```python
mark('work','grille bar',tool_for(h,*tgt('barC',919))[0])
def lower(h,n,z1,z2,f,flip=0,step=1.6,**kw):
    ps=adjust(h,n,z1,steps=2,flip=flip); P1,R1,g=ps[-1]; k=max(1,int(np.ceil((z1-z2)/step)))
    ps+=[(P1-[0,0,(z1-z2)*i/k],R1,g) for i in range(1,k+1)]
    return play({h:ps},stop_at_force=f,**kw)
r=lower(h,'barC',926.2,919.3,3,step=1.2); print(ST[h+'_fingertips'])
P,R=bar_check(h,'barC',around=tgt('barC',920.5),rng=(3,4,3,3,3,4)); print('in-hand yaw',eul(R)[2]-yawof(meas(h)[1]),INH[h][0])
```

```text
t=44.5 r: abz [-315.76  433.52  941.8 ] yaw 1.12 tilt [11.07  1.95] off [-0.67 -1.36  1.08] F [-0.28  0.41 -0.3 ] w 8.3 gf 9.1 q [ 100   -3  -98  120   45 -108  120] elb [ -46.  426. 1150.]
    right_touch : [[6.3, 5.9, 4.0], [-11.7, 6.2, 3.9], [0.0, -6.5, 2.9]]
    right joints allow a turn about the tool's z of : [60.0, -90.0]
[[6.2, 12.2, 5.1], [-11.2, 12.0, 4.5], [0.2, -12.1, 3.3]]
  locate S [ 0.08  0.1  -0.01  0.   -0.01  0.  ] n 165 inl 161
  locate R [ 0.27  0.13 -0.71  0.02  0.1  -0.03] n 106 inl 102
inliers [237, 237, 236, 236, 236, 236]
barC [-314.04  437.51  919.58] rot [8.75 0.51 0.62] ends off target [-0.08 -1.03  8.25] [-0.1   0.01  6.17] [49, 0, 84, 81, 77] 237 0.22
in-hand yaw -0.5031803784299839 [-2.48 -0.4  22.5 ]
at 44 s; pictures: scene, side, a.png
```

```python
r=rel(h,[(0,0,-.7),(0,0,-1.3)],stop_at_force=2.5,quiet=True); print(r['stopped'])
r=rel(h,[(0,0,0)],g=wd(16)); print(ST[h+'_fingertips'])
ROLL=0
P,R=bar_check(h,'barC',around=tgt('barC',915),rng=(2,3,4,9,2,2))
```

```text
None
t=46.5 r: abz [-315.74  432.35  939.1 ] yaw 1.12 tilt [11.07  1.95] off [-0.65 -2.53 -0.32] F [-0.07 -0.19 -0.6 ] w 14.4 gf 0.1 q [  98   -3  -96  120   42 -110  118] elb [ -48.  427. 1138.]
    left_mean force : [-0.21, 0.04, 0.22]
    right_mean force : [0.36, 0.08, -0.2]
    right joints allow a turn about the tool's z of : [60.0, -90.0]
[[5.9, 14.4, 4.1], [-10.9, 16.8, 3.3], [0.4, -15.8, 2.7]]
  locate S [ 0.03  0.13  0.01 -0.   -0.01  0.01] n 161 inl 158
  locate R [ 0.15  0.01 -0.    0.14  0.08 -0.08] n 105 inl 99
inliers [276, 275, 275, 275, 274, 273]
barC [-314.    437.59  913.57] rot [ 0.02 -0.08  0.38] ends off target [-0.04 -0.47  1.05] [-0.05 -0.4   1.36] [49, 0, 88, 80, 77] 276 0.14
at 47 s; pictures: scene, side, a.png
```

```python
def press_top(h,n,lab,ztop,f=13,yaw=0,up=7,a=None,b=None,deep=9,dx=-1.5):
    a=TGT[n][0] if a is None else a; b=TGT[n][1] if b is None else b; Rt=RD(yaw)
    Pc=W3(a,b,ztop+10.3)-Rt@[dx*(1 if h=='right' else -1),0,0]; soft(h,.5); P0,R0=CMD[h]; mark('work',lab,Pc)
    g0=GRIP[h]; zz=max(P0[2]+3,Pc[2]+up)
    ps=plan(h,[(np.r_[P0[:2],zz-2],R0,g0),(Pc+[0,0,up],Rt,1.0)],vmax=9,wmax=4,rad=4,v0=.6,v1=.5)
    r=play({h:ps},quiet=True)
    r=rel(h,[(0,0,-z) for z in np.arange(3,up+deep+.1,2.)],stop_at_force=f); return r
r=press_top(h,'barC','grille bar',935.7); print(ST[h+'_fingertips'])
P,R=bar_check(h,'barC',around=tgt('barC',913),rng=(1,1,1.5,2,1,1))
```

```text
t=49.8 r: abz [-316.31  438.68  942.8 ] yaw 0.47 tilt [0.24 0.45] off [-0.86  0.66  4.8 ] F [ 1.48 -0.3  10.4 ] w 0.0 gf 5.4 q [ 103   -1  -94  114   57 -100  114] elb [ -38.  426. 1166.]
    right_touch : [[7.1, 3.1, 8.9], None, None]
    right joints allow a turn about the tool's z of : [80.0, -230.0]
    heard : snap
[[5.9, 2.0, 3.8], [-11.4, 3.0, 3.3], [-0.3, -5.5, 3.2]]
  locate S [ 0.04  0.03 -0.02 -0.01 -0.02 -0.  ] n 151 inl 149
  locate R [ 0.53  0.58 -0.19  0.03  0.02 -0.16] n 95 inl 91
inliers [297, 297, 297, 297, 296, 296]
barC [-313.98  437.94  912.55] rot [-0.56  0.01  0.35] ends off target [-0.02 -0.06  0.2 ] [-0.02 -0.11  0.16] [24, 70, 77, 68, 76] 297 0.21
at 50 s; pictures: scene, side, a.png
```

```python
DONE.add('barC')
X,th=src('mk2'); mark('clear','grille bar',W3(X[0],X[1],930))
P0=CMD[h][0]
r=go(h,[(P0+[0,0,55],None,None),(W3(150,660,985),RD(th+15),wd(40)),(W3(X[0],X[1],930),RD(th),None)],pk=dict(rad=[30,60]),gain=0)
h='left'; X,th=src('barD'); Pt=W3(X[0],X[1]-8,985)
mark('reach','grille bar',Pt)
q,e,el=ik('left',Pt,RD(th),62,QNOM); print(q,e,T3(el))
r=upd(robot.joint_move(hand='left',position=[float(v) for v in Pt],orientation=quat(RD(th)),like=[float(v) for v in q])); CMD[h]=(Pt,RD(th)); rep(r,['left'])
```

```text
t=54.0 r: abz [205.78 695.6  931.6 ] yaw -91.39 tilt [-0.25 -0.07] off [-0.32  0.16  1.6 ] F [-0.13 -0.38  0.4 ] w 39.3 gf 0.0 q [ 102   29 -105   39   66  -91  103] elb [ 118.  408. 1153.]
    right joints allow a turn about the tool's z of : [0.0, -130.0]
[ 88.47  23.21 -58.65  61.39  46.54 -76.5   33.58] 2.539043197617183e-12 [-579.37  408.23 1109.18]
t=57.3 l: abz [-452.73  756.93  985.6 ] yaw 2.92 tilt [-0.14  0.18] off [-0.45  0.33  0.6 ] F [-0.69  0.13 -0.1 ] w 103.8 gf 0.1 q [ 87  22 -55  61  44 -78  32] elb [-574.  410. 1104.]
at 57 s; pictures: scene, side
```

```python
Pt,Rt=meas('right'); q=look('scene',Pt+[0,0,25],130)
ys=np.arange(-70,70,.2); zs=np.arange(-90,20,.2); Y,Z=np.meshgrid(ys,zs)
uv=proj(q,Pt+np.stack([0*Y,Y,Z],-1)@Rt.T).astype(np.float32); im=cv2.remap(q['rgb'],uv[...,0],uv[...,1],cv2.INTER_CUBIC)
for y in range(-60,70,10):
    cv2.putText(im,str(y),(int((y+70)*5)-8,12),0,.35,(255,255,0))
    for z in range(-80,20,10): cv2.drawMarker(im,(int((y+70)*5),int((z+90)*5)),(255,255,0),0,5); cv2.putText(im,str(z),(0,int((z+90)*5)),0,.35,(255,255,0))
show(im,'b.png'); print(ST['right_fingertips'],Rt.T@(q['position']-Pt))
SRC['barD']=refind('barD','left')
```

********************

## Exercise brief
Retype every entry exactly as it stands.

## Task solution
```python
mark('work','grille bar',tool_for(h,*tgt('barC',919))[0])
def lower(h,n,z1,z2,f,flip=0,step=1.6,**kw):
    ps=adjust(h,n,z1,steps=2,flip=flip); P1,R1,g=ps[-1]; k=max(1,int(np.ceil((z1-z2)/step)))
    ps+=[(P1-[0,0,(z1-z2)*i/k],R1,g) for i in range(1,k+1)]
    return play({h:ps},stop_at_force=f,**kw)
r=lower(h,'barC',926.2,919.3,3,step=1.2); print(ST[h+'_fingertips'])
P,R=bar_check(h,'barC',around=tgt('barC',920.5),rng=(3,4,3,3,3,4)); print('in-hand yaw',eul(R)[2]-yawof(meas(h)[1]),INH[h][0])
```

```text
t=44.5 r: abz [-315.76  433.52  941.8 ] yaw 1.12 tilt [11.07  1.95] off [-0.67 -1.36  1.08] F [-0.28  0.41 -0.3 ] w 8.3 gf 9.1 q [ 100   -3  -98  120   45 -108  120] elb [ -46.  426. 1150.]
    right_touch : [[6.3, 5.9, 4.0], [-11.7, 6.2, 3.9], [0.0, -6.5, 2.9]]
    right joints allow a turn about the tool's z of : [60.0, -90.0]
[[6.2, 12.2, 5.1], [-11.2, 12.0, 4.5], [0.2, -12.1, 3.3]]
  locate S [ 0.08  0.1  -0.01  0.   -0.01  0.  ] n 165 inl 161
  locate R [ 0.27  0.13 -0.71  0.02  0.1  -0.03] n 106 inl 102
inliers [237, 237, 236, 236, 236, 236]
barC [-314.04  437.51  919.58] rot [8.75 0.51 0.62] ends off target [-0.08 -1.03  8.25] [-0.1   0.01  6.17] [49, 0, 84, 81, 77] 237 0.22
in-hand yaw -0.5031803784299839 [-2.48 -0.4  22.5 ]
at 44 s; pictures: scene, side, a.png
```

```python
r=rel(h,[(0,0,-.7),(0,0,-1.3)],stop_at_force=2.5,quiet=True); print(r['stopped'])
r=rel(h,[(0,0,0)],g=wd(16)); print(ST[h+'_fingertips'])
ROLL=0
P,R=bar_check(h,'barC',around=tgt('barC',915),rng=(2,3,4,9,2,2))
```

```text
None
t=46.5 r: abz [-315.74  432.35  939.1 ] yaw 1.12 tilt [11.07  1.95] off [-0.65 -2.53 -0.32] F [-0.07 -0.19 -0.6 ] w 14.4 gf 0.1 q [  98   -3  -96  120   42 -110  118] elb [ -48.  427. 1138.]
    left_mean force : [-0.21, 0.04, 0.22]
    right_mean force : [0.36, 0.08, -0.2]
    right joints allow a turn about the tool's z of : [60.0, -90.0]
[[5.9, 14.4, 4.1], [-10.9, 16.8, 3.3], [0.4, -15.8, 2.7]]
  locate S [ 0.03  0.13  0.01 -0.   -0.01  0.01] n 161 inl 158
  locate R [ 0.15  0.01 -0.    0.14  0.08 -0.08] n 105 inl 99
inliers [276, 275, 275, 275, 274, 273]
barC [-314.    437.59  913.57] rot [ 0.02 -0.08  0.38] ends off target [-0.04 -0.47  1.05] [-0.05 -0.4   1.36] [49, 0, 88, 80, 77] 276 0.14
at 47 s; pictures: scene, side, a.png
```

```python
def press_top(h,n,lab,ztop,f=13,yaw=0,up=7,a=None,b=None,deep=9,dx=-1.5):
    a=TGT[n][0] if a is None else a; b=TGT[n][1] if b is None else b; Rt=RD(yaw)
    Pc=W3(a,b,ztop+10.3)-Rt@[dx*(1 if h=='right' else -1),0,0]; soft(h,.5); P0,R0=CMD[h]; mark('work',lab,Pc)
    g0=GRIP[h]; zz=max(P0[2]+3,Pc[2]+up)
    ps=plan(h,[(np.r_[P0[:2],zz-2],R0,g0),(Pc+[0,0,up],Rt,1.0)],vmax=9,wmax=4,rad=4,v0=.6,v1=.5)
    r=play({h:ps},quiet=True)
    r=rel(h,[(0,0,-z) for z in np.arange(3,up+deep+.1,2.)],stop_at_force=f); return r
r=press_top(h,'barC','grille bar',935.7); print(ST[h+'_fingertips'])
P,R=bar_check(h,'barC',around=tgt('barC',913),rng=(1,1,1.5,2,1,1))
```

```text
t=49.8 r: abz [-316.31  438.68  942.8 ] yaw 0.47 tilt [0.24 0.45] off [-0.86  0.66  4.8 ] F [ 1.48 -0.3  10.4 ] w 0.0 gf 5.4 q [ 103   -1  -94  114   57 -100  114] elb [ -38.  426. 1166.]
    right_touch : [[7.1, 3.1, 8.9], None, None]
    right joints allow a turn about the tool's z of : [80.0, -230.0]
    heard : snap
[[5.9, 2.0, 3.8], [-11.4, 3.0, 3.3], [-0.3, -5.5, 3.2]]
  locate S [ 0.04  0.03 -0.02 -0.01 -0.02 -0.  ] n 151 inl 149
  locate R [ 0.53  0.58 -0.19  0.03  0.02 -0.16] n 95 inl 91
inliers [297, 297, 297, 297, 296, 296]
barC [-313.98  437.94  912.55] rot [-0.56  0.01  0.35] ends off target [-0.02 -0.06  0.2 ] [-0.02 -0.11  0.16] [24, 70, 77, 68, 76] 297 0.21
at 50 s; pictures: scene, side, a.png
```

```python
DONE.add('barC')
X,th=src('mk2'); mark('clear','grille bar',W3(X[0],X[1],930))
P0=CMD[h][0]
r=go(h,[(P0+[0,0,55],None,None),(W3(150,660,985),RD(th+15),wd(40)),(W3(X[0],X[1],930),RD(th),None)],pk=dict(rad=[30,60]),gain=0)
h='left'; X,th=src('barD'); Pt=W3(X[0],X[1]-8,985)
mark('reach','grille bar',Pt)
q,e,el=ik('left',Pt,RD(th),62,QNOM); print(q,e,T3(el))
r=upd(robot.joint_move(hand='left',position=[float(v) for v in Pt],orientation=quat(RD(th)),like=[float(v) for v in q])); CMD[h]=(Pt,RD(th)); rep(r,['left'])
```

```text
t=54.0 r: abz [205.78 695.6  931.6 ] yaw -91.39 tilt [-0.25 -0.07] off [-0.32  0.16  1.6 ] F [-0.13 -0.38  0.4 ] w 39.3 gf 0.0 q [ 102   29 -105   39   66  -91  103] elb [ 118.  408. 1153.]
    right joints allow a turn about the tool's z of : [0.0, -130.0]
[ 88.47  23.21 -58.65  61.39  46.54 -76.5   33.58] 2.539043197617183e-12 [-579.37  408.23 1109.18]
t=57.3 l: abz [-452.73  756.93  985.6 ] yaw 2.92 tilt [-0.14  0.18] off [-0.45  0.33  0.6 ] F [-0.69  0.13 -0.1 ] w 103.8 gf 0.1 q [ 87  22 -55  61  44 -78  32] elb [-574.  410. 1104.]
at 57 s; pictures: scene, side
```

```python
Pt,Rt=meas('right'); q=look('scene',Pt+[0,0,25],130)
ys=np.arange(-70,70,.2); zs=np.arange(-90,20,.2); Y,Z=np.meshgrid(ys,zs)
uv=proj(q,Pt+np.stack([0*Y,Y,Z],-1)@Rt.T).astype(np.float32); im=cv2.remap(q['rgb'],uv[...,0],uv[...,1],cv2.INTER_CUBIC)
for y in range(-60,70,10):
    cv2.putText(im,str(y),(int((y+70)*5)-8,12),0,.35,(255,255,0))
    for z in range(-80,20,10): cv2.drawMarker(im,(int((y+70)*5),int((z+90)*5)),(255,255,0),0,5); cv2.putText(im,str(z),(0,int((z+90)*5)),0,.35,(255,255,0))
show(im,'b.png'); print(ST['right_fingertips'],Rt.T@(q['position']-Pt))
SRC['barD']=refind('barD','left')
```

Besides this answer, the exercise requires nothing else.